I got my mind set on you

I’m definitely one of those people that when I decide I want something, I will do everything in my power to get it or make it happen. My OCD kicks in, and trying to change my mind is pretty much a lost cause. Such was the case with the Toyota Yaris. I saw those little hatchbacks driving down the street and I just fell in love.

So I made it part of the plan. Sell the big car, get a small one, save $15 on every tank of gas. Makes sense to me!

I have to admit, the day before I went to trade in my old car I got to thinking about everything that had happened in my life since I bought that car and it made me a little weepy.

The CR-V was a bit of an impulse buy. I took my Civic to get an oil change, and while I was waiting I wandered over to the showroom to peek at new cars. I’d been thinking I needed to upgrade to a bigger car after all the trouble I’d had navigating my car through Iowa winters. The truth is that all I needed was front wheel drive and a few lessons on snow driving, but that was only part of why I wanted the car. I’d never had a new car before. I’d never walked into a dealership and stood on my own two feet through the oh-so-fun process of wheeling and dealing. I’d just moved into my first apartment I could call my own. This was the next big step.

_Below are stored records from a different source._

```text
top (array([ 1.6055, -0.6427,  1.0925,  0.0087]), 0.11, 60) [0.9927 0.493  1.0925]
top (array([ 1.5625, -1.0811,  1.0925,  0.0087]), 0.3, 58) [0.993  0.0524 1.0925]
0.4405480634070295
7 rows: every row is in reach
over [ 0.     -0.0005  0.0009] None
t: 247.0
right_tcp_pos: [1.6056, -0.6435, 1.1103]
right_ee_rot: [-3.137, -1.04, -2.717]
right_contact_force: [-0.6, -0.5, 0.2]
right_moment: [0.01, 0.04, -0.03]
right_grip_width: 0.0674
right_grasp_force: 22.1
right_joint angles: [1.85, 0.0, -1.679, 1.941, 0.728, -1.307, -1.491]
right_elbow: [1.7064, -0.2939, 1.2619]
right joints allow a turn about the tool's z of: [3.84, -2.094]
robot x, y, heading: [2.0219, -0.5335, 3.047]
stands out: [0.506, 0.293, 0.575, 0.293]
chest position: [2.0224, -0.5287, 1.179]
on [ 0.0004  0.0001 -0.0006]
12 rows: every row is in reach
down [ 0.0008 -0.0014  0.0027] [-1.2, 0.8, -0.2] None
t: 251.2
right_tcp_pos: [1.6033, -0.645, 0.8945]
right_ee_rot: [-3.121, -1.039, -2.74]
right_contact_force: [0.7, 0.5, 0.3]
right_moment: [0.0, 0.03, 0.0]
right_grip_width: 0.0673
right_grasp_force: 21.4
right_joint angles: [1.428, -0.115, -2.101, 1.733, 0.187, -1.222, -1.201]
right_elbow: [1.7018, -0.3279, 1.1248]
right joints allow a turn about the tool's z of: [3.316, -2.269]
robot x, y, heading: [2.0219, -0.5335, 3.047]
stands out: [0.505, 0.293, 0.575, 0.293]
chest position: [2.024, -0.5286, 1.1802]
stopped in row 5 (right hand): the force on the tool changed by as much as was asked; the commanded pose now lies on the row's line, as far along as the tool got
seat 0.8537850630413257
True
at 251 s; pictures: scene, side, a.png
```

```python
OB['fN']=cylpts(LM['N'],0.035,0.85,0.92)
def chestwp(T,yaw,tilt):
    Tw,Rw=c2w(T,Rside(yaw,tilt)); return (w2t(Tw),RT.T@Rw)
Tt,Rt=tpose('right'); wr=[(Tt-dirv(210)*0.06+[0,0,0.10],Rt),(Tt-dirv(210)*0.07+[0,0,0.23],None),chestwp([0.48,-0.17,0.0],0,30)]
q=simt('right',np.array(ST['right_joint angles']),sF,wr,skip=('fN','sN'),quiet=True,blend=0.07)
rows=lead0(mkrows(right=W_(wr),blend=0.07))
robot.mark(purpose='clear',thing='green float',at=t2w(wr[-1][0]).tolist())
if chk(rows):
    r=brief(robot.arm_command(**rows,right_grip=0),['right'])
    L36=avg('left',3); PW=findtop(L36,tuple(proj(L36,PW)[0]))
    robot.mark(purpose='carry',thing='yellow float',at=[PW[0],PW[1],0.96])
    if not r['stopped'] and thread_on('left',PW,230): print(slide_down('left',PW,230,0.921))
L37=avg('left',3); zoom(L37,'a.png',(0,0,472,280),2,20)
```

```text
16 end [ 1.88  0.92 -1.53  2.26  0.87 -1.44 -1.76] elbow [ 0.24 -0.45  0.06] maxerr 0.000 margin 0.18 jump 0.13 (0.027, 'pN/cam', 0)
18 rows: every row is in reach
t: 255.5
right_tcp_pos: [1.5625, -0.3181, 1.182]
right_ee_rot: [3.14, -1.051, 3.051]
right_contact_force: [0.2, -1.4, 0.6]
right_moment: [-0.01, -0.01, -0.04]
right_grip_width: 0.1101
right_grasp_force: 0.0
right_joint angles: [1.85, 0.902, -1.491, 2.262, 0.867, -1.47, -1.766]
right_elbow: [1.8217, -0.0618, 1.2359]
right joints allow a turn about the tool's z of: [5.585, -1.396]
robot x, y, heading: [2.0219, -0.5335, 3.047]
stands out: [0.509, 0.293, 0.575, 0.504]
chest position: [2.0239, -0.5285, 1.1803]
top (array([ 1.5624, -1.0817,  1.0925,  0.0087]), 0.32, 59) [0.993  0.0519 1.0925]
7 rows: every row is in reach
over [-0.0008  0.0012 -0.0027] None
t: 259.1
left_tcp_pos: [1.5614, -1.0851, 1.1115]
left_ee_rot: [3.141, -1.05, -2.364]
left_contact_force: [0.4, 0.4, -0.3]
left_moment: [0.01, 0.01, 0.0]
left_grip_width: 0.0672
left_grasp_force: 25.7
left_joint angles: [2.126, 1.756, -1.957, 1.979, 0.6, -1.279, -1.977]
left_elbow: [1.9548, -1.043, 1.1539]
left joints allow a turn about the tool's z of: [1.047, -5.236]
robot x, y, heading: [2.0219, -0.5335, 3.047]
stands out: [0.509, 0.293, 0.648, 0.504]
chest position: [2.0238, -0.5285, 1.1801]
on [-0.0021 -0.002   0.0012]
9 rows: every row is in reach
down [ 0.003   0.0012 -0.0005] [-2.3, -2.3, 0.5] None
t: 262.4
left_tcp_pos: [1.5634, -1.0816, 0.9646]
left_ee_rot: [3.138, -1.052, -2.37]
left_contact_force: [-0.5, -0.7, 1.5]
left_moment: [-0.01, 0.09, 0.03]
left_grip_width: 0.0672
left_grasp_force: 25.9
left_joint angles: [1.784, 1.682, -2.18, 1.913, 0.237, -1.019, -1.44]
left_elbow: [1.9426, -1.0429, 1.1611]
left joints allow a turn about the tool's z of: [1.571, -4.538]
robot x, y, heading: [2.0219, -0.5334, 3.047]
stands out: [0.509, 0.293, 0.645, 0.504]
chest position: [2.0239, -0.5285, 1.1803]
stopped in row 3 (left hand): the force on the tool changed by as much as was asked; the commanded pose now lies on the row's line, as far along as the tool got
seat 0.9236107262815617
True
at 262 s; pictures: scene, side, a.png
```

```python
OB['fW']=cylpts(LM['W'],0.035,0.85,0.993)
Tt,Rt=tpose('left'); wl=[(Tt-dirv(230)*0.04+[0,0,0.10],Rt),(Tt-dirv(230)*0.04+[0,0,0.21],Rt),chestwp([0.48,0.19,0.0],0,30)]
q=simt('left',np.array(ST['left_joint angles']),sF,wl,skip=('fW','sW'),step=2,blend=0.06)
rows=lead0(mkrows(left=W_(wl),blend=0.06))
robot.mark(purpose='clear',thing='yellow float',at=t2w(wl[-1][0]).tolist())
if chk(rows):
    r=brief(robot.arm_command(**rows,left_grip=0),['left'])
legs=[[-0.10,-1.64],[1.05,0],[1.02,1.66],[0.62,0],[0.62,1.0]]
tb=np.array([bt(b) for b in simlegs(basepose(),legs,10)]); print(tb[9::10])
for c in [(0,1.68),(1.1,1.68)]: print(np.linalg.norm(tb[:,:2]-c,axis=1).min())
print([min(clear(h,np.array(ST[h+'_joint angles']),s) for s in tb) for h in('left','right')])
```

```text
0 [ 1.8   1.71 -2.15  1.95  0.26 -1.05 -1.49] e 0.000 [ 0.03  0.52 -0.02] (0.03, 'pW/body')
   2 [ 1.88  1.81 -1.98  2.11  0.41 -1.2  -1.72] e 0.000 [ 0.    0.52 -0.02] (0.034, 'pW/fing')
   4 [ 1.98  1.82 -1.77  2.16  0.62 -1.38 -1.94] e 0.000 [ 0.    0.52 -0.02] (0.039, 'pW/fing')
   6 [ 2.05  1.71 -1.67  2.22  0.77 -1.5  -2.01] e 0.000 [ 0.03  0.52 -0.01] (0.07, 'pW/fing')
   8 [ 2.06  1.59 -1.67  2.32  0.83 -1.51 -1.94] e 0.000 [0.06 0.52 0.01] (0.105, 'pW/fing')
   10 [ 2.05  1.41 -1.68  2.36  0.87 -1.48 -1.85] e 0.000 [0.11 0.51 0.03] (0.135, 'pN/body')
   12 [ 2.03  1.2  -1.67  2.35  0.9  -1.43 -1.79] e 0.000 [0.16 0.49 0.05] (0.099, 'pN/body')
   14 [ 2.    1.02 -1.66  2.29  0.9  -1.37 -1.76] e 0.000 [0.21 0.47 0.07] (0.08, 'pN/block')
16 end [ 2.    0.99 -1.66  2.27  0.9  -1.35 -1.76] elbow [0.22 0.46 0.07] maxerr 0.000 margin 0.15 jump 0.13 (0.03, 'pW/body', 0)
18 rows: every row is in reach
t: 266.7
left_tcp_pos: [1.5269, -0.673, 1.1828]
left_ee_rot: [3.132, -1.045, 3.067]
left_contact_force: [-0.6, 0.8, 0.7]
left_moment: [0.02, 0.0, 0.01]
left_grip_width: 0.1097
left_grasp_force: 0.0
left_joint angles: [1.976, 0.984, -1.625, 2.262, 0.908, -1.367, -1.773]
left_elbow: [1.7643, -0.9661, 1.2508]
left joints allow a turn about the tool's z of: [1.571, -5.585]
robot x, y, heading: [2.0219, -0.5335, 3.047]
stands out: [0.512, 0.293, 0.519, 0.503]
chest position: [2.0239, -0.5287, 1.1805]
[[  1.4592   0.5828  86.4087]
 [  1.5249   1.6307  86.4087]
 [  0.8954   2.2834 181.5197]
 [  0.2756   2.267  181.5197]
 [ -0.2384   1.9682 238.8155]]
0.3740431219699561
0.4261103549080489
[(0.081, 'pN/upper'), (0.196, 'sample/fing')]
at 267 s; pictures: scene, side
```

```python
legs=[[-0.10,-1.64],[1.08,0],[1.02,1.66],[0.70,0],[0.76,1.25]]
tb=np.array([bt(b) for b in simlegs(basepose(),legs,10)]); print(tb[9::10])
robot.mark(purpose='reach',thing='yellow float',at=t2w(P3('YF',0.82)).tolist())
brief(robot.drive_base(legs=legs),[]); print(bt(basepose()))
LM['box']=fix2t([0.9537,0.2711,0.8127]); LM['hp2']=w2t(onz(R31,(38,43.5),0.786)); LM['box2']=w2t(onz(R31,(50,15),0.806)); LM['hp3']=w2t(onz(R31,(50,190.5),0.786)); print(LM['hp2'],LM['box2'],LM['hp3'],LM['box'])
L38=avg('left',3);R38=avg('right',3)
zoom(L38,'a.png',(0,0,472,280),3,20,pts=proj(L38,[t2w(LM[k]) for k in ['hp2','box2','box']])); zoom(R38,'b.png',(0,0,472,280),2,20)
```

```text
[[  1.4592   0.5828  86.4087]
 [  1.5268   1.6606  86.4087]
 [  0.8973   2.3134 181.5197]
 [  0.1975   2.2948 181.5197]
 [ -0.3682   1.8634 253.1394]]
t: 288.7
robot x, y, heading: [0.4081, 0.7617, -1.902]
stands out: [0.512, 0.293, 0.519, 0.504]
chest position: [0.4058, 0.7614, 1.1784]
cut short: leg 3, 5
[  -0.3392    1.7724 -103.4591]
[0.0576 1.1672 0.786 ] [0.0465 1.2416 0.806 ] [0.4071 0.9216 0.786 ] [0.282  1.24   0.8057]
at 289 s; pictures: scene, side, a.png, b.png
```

So I did it, and I was pretty proud of myself. I talked the saleswoman down twice until I got a price I could handle. And then I drove my baby home. It snowed less than a week later. And as my parents like to recall, I told them it was “not an issue.”

I packed that car to the ceiling when I found out I was moving to Colorado. I drove it to Iowa and back several times in 2005. And I packed it to the ceiling when I found out I was both losing my dream job and yet finally getting to live with Mike. Then together we drove it all the way to South Carolina and back in 2006.

I don’t know. After all that, the car just meant a lot to me. In some ways it was my companion. I couldn’t let it go without a thorough vacuum and scrub.

But it was also part of the reason I’ve struggled so much financially the past few years. Sometimes getting what you want means getting what you shouldn’t. And that car just wasn’t a good match for someone who spends 90 percent of her time driving alone. Reggie sure loved to hang her head out the window and let her tongue dangle in the breeze. Now she’ll have to compromise in the back seat of the purple car. I don’t think she’ll mind too much. As long as she’s going somewhere with us.

I hope the Yaris is the next step in truly living what we believe. It’s rated at 36 mpg on the highway (which means it can get even more), so it should significantly lower my gas bills. It probably won’t be the right car for us forever, but it’s great for now. And let’s face it, it’s cute as hell.